It's been awhile since I've had any pause to write anything and it feels good to be able to get a few things off my chest, even if it’s mundane. Because of this time laps in writing I fear this may become long and winded, forgive me in advance. There’s just too much to say for me to wrap in up into a smaller package that’s easier to read. I am no blogger, but I have a lot to say.
Recently I’ve been getting a little flustered by the unrelenting use of “God” in the most basic conversations around me. Ones that in the past never held any grounds for God to be involved and I know that it’s only because they know I’m atheist. More so from my family but a few of my friends are not all that far behind on that wagon trail. To be honest I find myself eye rolling more than anything else as I make an all out effort to hide my irritation behind humor and sometimes cynical remarks.

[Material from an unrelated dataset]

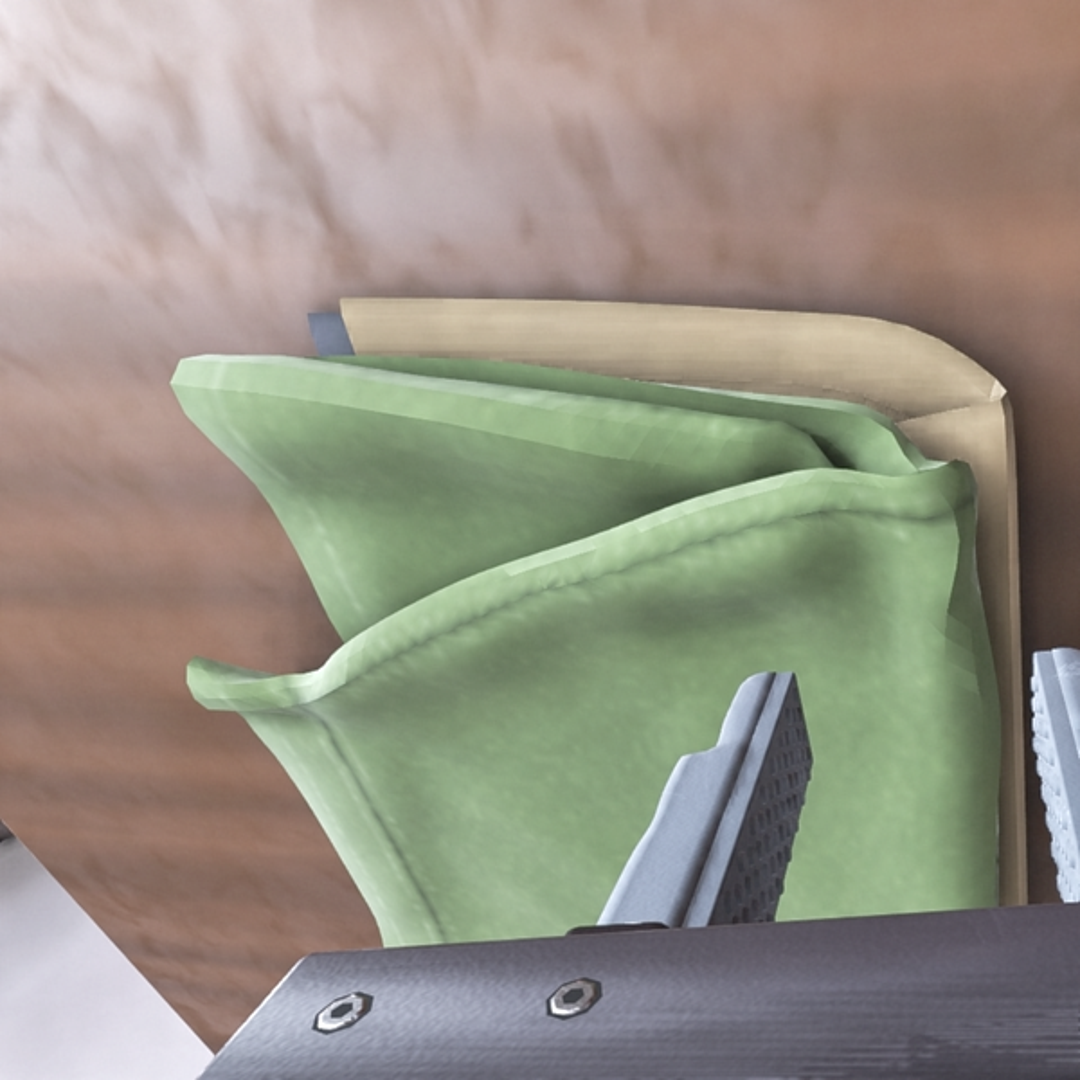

Best example of this would be a comment I made just today about the smell of my coffee this morning making me feel sick, I simply surmised I am coming down with something, flue maybe. My sister however believes nausea is the automatic default to pregnancy. So when I told her that it is highly unlikely, considering I have a pretty good idea where my sex life stands than anyone else, she just responds with a "God works in mysterious ways" cliché. I can’t even begin to say how much I loath this typical and ridiculous comment that religious people love to over use. The saying always makes me think of those dishrags that lay at the back of the sink and start to smell after awhile, it’s best to just through them away but some people are just to cheap I guess…. Despite everything I would have preferred saying I just went with "So does Santa Clause and he jacks me only once a year". I don't know what the point even would be arguing with her in regards to such an irritating comment that they so easily fall on whenever they need an easy button explanation for… well everything.
That unfortunately isn’t my only lip biting induced annoyance when it comes to the religious and not so religious.
Like recently I had someone message me this. “Indoctrination (as you call it) goes both ways. My mother, for instance, was brought up an atheist, but upon arrival in this country plunged deep into religion -- why? Because it was her way of breaking out of atheism from USSR! Now, after more then 20 years, she regrets it, but this is really besides my point. My point is that YOU should try to be a more gentle and flexible being. I believe it’s Okay to believe in God without being religious. And that applies to all the millions of Frenchies and Italians’ who do exactly that. But it also applies to the Hindu who believe in many Gods and some of them are religious to the extreme, while others are kind of cool about it, and many others (Muslims including). I believe that admitting that humans are spiritual beings is also a form of breaking out for some of us. Especially for those who have had a painful religious experience from which they needed to run in the first place. But you don't need to come back to that religious experience or even endorse it. All you have to do is be open-minded to flaws in science.”
Maybe I am just too tired to focus all my cognitive skills regarding this or hell maybe I honestly just don’t even want to bother responding… Is that bad? That I’ve reached this point where I am tired of the attacks, gentle or not, just feels like I’ve been living on this mental battle field my entire life. I’m a seasoned vet with none of the perks that come with it and yet still I want to take them all on. Even in my moment of weakness, or emotional slump I have never been one to just give up, for any reason. Just an angry girl with an opinion I guess. Hahah…
This message though has me stumbling. I’m not even sure if I shouldn’t be insulted. Maybe I shouldn’t see it that way but its hard not to. I’ve been more than ‘gentle and flexible’ my entire life. I’ve bent over backwards for people who ignorantly insulting me in order not to insult them, even as they labeled my existence as Moral monster. I’ve sat there inwardly fighting with myself to speak out and cried when I was alone because I couldn’t. I’ve hidden my lack of beliefs like it’s a embarrassing rash for most of my life just to avoid the fall out I knew I would receive once they all knew my little secret, “Tammy doesn’t believe in God” well there’s something to beat the drums of war over.
Now they know and part of me still holds back. Yet, despite this I am still required to be more gentle and flexible? Funny.
It’s not my personal responsibility to coddle the people who’ve had traumatic experiences in their lives when I have too many of my own. Which, I also have to hide behind the façade because it would honestly enrage me if someone tried to use those events in my past as the excuse for my “lack of faith in God” now. Can you imagine what that’s like? Remembering the forced advances of a man at the age of five, it wasn’t the last either and yet I still believed their words when they told me everything was in Gods plan, and he does everything for us to test our love of him because …. God works in mysterious ways don’t you know.
My past wasn’t my cause for my disbelief it was logic. People choose to believe in God regardless of whatever faith they follow because they fear the ending, death, just as much as their fear life. They need something to hold onto so that they can keep going because they just can’t see there is more to everything then just gaining an exclusive membership into Heaven. They need to feel that their suffering is justified because it is all part of whatever God they follows plan.
Sorry, just as I thought this became overly long and emotional. So I think I’ll stop here. Thanks for actually reading that mess, if you got this far into my ranting.